Meijer Healthy Living: Kicking off a healthy New Year

Published On: Dec 18 2013 01:23:07 PM EST

Most cultures around the world celebrate the New Year by enjoying foods that are thought to bring health, wealth or long life.  

Surprisingly, many of these food traditions are healthy options also. 

Check out these New Year’s food traditions from around the world.

Fish, with shiny scales resemble silver or money.  And since fish swim in schools, they symbolize abundance. Fish are typically low-calorie and eating fish can help promote a healthy body weight.  Fish are also an excellent source of lean protein, essential minerals, and healthy fats. 

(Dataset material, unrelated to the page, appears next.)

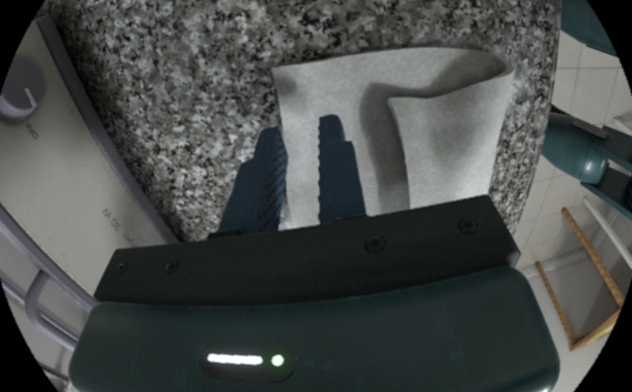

Soba noodles, long noodles: Noodles symbolize long life.  But, according to Japanese custom, don’t break the noodle in your mouth since it is considered bad luck.  Whole grain noodles are a good source of fiber and energy producing healthy carbohydrates.

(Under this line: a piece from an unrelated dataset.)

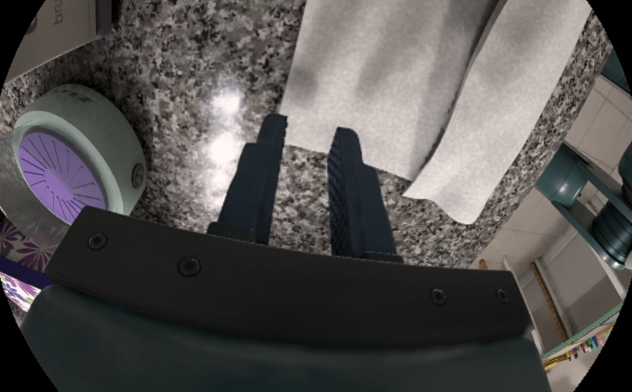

Eating greens, the color of money, may bring money and prosperity for the New Year.  Greens are very low calorie and are packed with nutrients such as energy boosting B-vitamins, iron for healthy blood, and antioxidants that help to defend against agents that cause aging and chronic disease.

In many cultures fruit symbolizes health, wealth and vitality. 

Display a good luck fruit basket on your kitchen table with these healthy treats: 

Pomegranate:  In Greece and Turkey - Symbolizes good health (red color for the heart) and abundance because of its many seeds (the Greeks smash a pomegranate at their front door on New Year’s  - the more seeds, the more luck!)

Grapes:  Symbolic for good luck.  Many Spanish and Latin cultures eat 12 grapes at midnight, one for each stroke of the clock representing each month of the year.  If a grape is sweet, then it will be a good month; if it is sour—not so good. 

Citrus is enjoyed during Chinese New Year; Tangerines represent good luck, and oranges represent wealth. 

Apples are associated with peace, good health and harmony.  The apple also resembles the shape of the heart and with its soluble fibers and phytochemicals, eating apples helps to promote heart health including healthy blood pressure.

Beans – they’re good for your heart and might be good for your wallet too.  Since some beans resemble coins, beans symbolize prosperity in many cultures. But the type of legume traditionally consumed for the New Year depends on where you live.  Southern favorites often include black-eyed peas in the form of Hoppin’ John (black-eyed peas with rice, chopped onion and sliced bacon) or Texas Caviar, a salsa style dish made with black-eyed peas, tomatoes green peppers, cilantro and jalapenos.   Beans are an inexpensive source of protein, vitamins and fiber which supports gut health. 

What to Not Eat? 

Some Asian cultures believe that both Lobster and Crab are bad luck, since these shellfish walk backwards – symbolizing your luck or life going backwards.   Others believe that eating chicken or other fowl may cause your good luck and prosperity to fly away.

Salmon with Soba Noodles and Greens

Serves 4

2 Tbsp. Meijer vegetable oil

3/4 to 1 lbs. skinless salmon

2 tsp. minced garlic

3 Tbsp. McCormick sesame seeds

6 cups (about 5 ounces) Earthbound Farm® Organic flat leaf spinach or baby kale

1/2 cup Meijer black beans, rinsed and drained

2 Tbsp. Meijer soy sauce

1 tsp. sugar

1?2 teaspoon sesame oil (optional)

1 tsp. minced ginger (or 1/4 tsp. McCormick ground ginger)

8 ounces buckwheat (soba) noodles or whole grain spaghetti

1/4 cup diced green onion

Directions:

1.       Cook noodles according to package directions, reserve and set aside about 1/3 cup pasta water and then drain noodles, keep warm.

2.       Meanwhile, add vegetable oil to a large skillet over medium-high heat.  Lightly season salmon with salt and pepper, and cook in skillet (turning once) until browned on both sides; about 3-4 minutes per side. Remove salmon from pan and cut in bite-size pieces.

3.       Reduce skillet heat to medium-low and add garlic and sesame seeds, cook stirring constantly to brown (about 1 minute).  Add spinach (or kale) and cook 1-2 minutes.  Add soy sauce, ginger, sugar, beans, sesame oil, and 2 Tbsp. water and cook until the spinach is just wilted, about 3 minutes.

4.       Add salmon and noodles to pan with spinach (kale) mixture.  Gently mix to combine well and continue heating 2-3 minutes, to warm through.  If mixture appears dry, add some or all of reserved pasta cooking water to skillet.  Garnish with sliced green onion if desired.